Today I have been trying to capture our one-hundred-plus-year-old tree with my two-year-old camera. I can't do it. And I realize as I try one angle and another, one frame and another, it isn't the camera's fault.
The tree was here long before we were here, long before this house was built, and there are so many dreams and hopes caught in its branches and feeding those green, green leaves, that no one lens, no matter how technologically adept, can catch it.
But the tree is struggling to survive. It is dropping branches it no longer has the strength to hold. Those greenest of leaves unfurled slowly this year, and they are smaller and not nearly as profuse as in the past.
We had thought all it needed was a good, thorough pruning to bring it back into shape. But first one expert and then another told us it would have to be removed. I am numb with the news, but once again today it was confirmed. No hope, this tree needs to be put to rest, it has given its all.
Yet I can still sit and look up through its green green branches, focusing only on the new growth and blurring out the obvious stress on all of its main arteries. But I know no cholesterol drug or other remedy can save it.
It is not just a tree, it is a refuge and place of comfort. Our children have climbed these branches, swung on these limbs, sometimes with very big feelings and sometimes longing for what could only be seen from higher up, out of the ordinary and into the extraordinary.
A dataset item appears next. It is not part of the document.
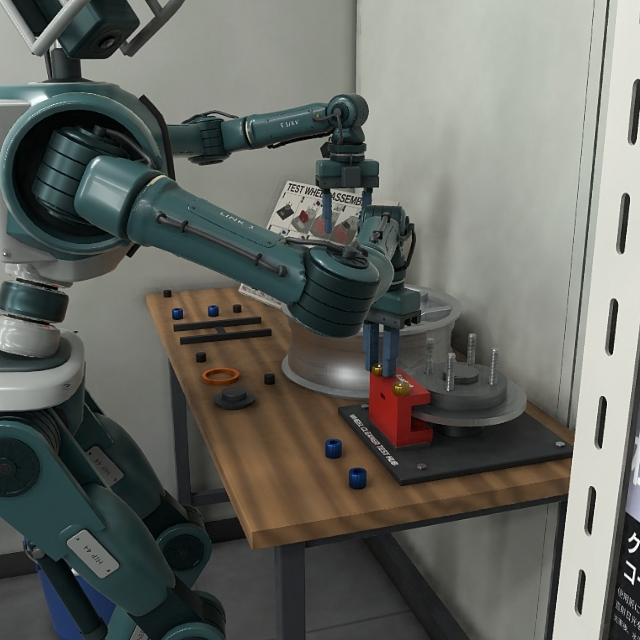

Loftier points of view, even from the ground, still reveal themselves as we find pieces of sky through the pattern of leaves. We sit beneath this tree in the hot hot San Fernando Valley summers and feel cooled and restored. We laugh and cry beneath this tree, we share meals and evening wine with good friends and family beneath its branches. Some of those dear souls are no longer here on this earth but I feel the tree still holds their laughter, their tears, still holds that hug from one who loved it so, deep within its rough trunk. That rooted, grounded presence is our anchor.
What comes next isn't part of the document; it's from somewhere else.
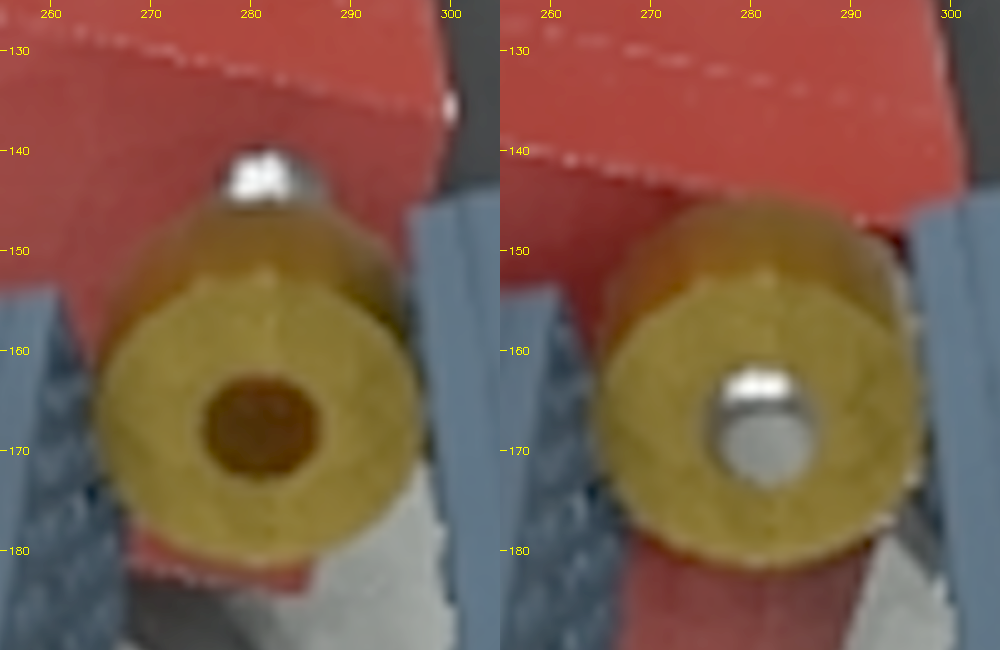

Time for letting go. I hate it. I know that there will be other trees, and other views of the sky through different leaves, different configurations of branches. But I am already grieving what hasn't quite been lost.
Tomorrow they will tell me how much it will cost to cut and carry away each lovely piece. But for today I will keep trying to capture, with my mind's eye, for future comfort, every single blessing this good and great guardian has so freely given.
A requeim is surely necessary.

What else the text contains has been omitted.